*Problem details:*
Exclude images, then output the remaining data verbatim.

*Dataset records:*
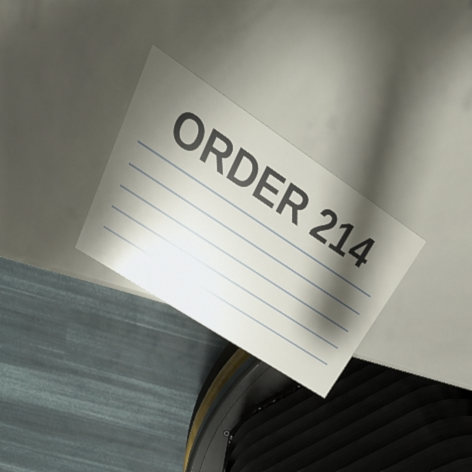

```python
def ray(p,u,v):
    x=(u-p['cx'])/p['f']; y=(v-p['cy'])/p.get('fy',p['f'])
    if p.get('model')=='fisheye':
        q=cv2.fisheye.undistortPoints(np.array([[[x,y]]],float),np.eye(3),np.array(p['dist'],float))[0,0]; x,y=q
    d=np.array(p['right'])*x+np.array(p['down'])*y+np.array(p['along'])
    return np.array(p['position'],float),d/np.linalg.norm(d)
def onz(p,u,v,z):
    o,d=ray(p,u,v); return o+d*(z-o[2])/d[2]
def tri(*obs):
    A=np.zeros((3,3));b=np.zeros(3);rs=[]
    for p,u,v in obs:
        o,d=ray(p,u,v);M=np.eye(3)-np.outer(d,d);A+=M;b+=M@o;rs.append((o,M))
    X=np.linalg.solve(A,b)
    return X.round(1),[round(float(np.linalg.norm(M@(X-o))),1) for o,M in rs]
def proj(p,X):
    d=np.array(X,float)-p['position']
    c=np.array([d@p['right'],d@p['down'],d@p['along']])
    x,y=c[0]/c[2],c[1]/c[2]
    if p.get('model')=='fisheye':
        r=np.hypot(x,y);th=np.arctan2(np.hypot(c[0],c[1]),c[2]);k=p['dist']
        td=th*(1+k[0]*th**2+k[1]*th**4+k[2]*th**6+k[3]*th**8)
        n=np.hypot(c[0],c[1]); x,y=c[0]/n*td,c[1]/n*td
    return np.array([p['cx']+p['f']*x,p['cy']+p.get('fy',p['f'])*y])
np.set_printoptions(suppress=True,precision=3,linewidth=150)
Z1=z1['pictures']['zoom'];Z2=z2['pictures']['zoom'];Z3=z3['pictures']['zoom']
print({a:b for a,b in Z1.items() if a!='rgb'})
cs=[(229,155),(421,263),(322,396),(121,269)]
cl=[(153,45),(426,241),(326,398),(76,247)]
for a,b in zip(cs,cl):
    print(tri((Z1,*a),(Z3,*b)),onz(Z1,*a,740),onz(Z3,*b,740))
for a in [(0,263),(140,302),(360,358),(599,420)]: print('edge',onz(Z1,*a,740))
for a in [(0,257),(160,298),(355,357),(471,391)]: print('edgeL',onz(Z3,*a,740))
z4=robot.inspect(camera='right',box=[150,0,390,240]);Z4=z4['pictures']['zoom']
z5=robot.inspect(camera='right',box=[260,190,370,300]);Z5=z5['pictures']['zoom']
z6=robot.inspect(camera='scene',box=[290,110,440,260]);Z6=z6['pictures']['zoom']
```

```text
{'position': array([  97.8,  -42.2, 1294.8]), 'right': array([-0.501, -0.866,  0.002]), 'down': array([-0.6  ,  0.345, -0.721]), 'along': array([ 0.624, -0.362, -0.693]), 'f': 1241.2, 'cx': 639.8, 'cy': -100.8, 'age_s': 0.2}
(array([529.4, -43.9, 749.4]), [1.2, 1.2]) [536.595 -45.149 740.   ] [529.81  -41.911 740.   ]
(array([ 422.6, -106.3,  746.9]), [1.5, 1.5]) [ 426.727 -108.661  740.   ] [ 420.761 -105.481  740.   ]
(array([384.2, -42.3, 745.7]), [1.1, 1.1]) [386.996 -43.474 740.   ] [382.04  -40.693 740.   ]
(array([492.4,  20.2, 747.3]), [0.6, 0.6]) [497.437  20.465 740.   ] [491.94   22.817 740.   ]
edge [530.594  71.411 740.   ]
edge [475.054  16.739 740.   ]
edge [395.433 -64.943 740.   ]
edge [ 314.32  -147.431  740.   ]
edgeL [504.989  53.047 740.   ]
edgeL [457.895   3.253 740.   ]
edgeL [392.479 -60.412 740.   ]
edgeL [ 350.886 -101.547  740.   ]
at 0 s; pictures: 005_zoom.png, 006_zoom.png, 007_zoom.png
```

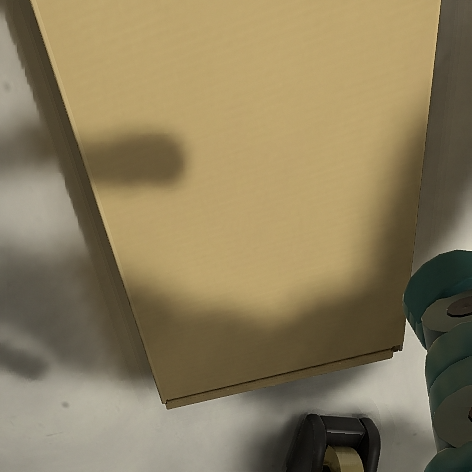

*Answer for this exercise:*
```python
def ray(p,u,v):
    x=(u-p['cx'])/p['f']; y=(v-p['cy'])/p.get('fy',p['f'])
    if p.get('model')=='fisheye':
        q=cv2.fisheye.undistortPoints(np.array([[[x,y]]],float),np.eye(3),np.array(p['dist'],float))[0,0]; x,y=q
    d=np.array(p['right'])*x+np.array(p['down'])*y+np.array(p['along'])
    return np.array(p['position'],float),d/np.linalg.norm(d)
def onz(p,u,v,z):
    o,d=ray(p,u,v); return o+d*(z-o[2])/d[2]
def tri(*obs):
    A=np.zeros((3,3));b=np.zeros(3);rs=[]
    for p,u,v in obs:
        o,d=ray(p,u,v);M=np.eye(3)-np.outer(d,d);A+=M;b+=M@o;rs.append((o,M))
    X=np.linalg.solve(A,b)
    return X.round(1),[round(float(np.linalg.norm(M@(X-o))),1) for o,M in rs]
def proj(p,X):
    d=np.array(X,float)-p['position']
    c=np.array([d@p['right'],d@p['down'],d@p['along']])
    x,y=c[0]/c[2],c[1]/c[2]
    if p.get('model')=='fisheye':
        r=np.hypot(x,y);th=np.arctan2(np.hypot(c[0],c[1]),c[2]);k=p['dist']
        td=th*(1+k[0]*th**2+k[1]*th**4+k[2]*th**6+k[3]*th**8)
        n=np.hypot(c[0],c[1]); x,y=c[0]/n*td,c[1]/n*td
    return np.array([p['cx']+p['f']*x,p['cy']+p.get('fy',p['f'])*y])
np.set_printoptions(suppress=True,precision=3,linewidth=150)
Z1=z1['pictures']['zoom'];Z2=z2['pictures']['zoom'];Z3=z3['pictures']['zoom']
print({a:b for a,b in Z1.items() if a!='rgb'})
cs=[(229,155),(421,263),(322,396),(121,269)]
cl=[(153,45),(426,241),(326,398),(76,247)]
for a,b in zip(cs,cl):
    print(tri((Z1,*a),(Z3,*b)),onz(Z1,*a,740),onz(Z3,*b,740))
for a in [(0,263),(140,302),(360,358),(599,420)]: print('edge',onz(Z1,*a,740))
for a in [(0,257),(160,298),(355,357),(471,391)]: print('edgeL',onz(Z3,*a,740))
z4=robot.inspect(camera='right',box=[150,0,390,240]);Z4=z4['pictures']['zoom']
z5=robot.inspect(camera='right',box=[260,190,370,300]);Z5=z5['pictures']['zoom']
z6=robot.inspect(camera='scene',box=[290,110,440,260]);Z6=z6['pictures']['zoom']
```

```text
{'position': array([  97.8,  -42.2, 1294.8]), 'right': array([-0.501, -0.866,  0.002]), 'down': array([-0.6  ,  0.345, -0.721]), 'along': array([ 0.624, -0.362, -0.693]), 'f': 1241.2, 'cx': 639.8, 'cy': -100.8, 'age_s': 0.2}
(array([529.4, -43.9, 749.4]), [1.2, 1.2]) [536.595 -45.149 740.   ] [529.81  -41.911 740.   ]
(array([ 422.6, -106.3,  746.9]), [1.5, 1.5]) [ 426.727 -108.661  740.   ] [ 420.761 -105.481  740.   ]
(array([384.2, -42.3, 745.7]), [1.1, 1.1]) [386.996 -43.474 740.   ] [382.04  -40.693 740.   ]
(array([492.4,  20.2, 747.3]), [0.6, 0.6]) [497.437  20.465 740.   ] [491.94   22.817 740.   ]
edge [530.594  71.411 740.   ]
edge [475.054  16.739 740.   ]
edge [395.433 -64.943 740.   ]
edge [ 314.32  -147.431  740.   ]
edgeL [504.989  53.047 740.   ]
edgeL [457.895   3.253 740.   ]
edgeL [392.479 -60.412 740.   ]
edgeL [ 350.886 -101.547  740.   ]
at 0 s; pictures: 005_zoom.png, 006_zoom.png, 007_zoom.png
```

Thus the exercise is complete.